LONDON (AP) – David Warner, a versatile British actor whose roles have ranged from Shakespearean tragedies to cult sci-fi classics, has died. He was 80.
Warner’s family said he died of cancer-related illnesses on Sunday at Denville Hall, a retirement home for entertainers in London.
Often cast as a villain, Warner has had roles in the 1971 psychological thriller Straw Dogs, the 1976 horror classic The Omen, the 1979 time-travel adventure Time After Time – he was Jack the Ripper – and the 1997 blockbuster Titanic ‘, where he played the villain’s valet, Spicer Lovejoy.
Educated at the Royal Academy of Dramatic Art in London, Warner became a young star of the Royal Shakespeare Company, playing roles such as King Henry VI. and King Richard II. His 1965 performance in the title role of Hamlet for the ensemble, directed by Peter Hall, was considered one of the best of his generation.
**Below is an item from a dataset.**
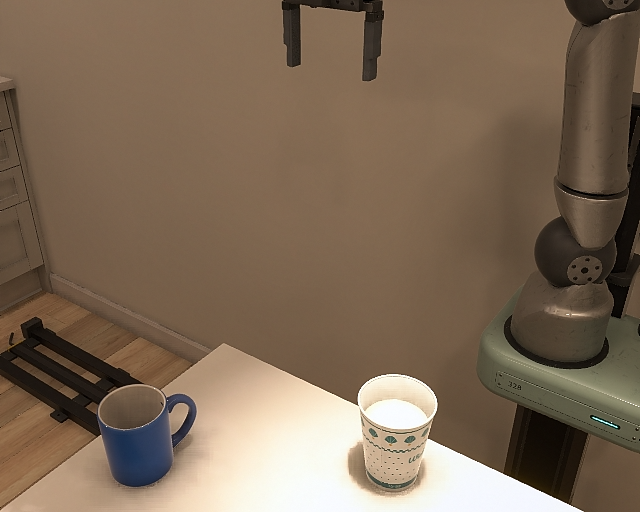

Gregor Doran, RSC artistic director emeritus, said Warner’s Hamlet, played as a troubled student, “seems to epitomize 1960s youth and capture the radical spirit of a turbulent age.”
Warner also starred in Hall’s 1968 film A Midsummer Night’s Dream, opposite Helen Mirren and Diana Rigg.
Despite his acclaim as a stage actor, his chronic stage fright led Warner to prioritize film and television work for many years.
He was nominated for a British Academy Film Award for the title role in Karel Reisz’s Swinging London tragic comedy Morgan, released in 1966. He later won an Emmy for his role as Roman politician Pomponius Falco in the 1981 television miniseries “Masada.”
He had a successful film and television career in Britain and the United States and was loved by sci-fi fans for his roles in Terry Gilliam’s “Time Bandits”, the computer film “Tron” and Tim Burton’s remake of “Planet of the Apes”. and the “Star Trek” franchise, where he made several appearances in various roles.
Warner returned to theater in 2001 after nearly three decades to play Andrew Undershaft in a Broadway revival of George Bernard Shaw’s Major Barbara. In 2005 he starred in Shakespeare’s King Lear at the Chichester Festival Theater and returned to the RSC in 2007 to play Shakespeare’s comic buffoon Falstaff.
One of his last film roles was as retired naval officer Admiral Boom in Mary Poppins Returns, released in 2018.
Warner’s family said he will be “remembered as a kind, generous and compassionate man, partner and father whose legacy of exceptional work has touched the lives of so many over the years.”
“We are heartbroken,” said the family.
They said Warner is survived by his partner Lisa Bowerman, his son Luke, his daughter-in-law Sarah, “his good friend Jane Spencer Prior, his first wife Harriet Evans and his many gold dust friends.”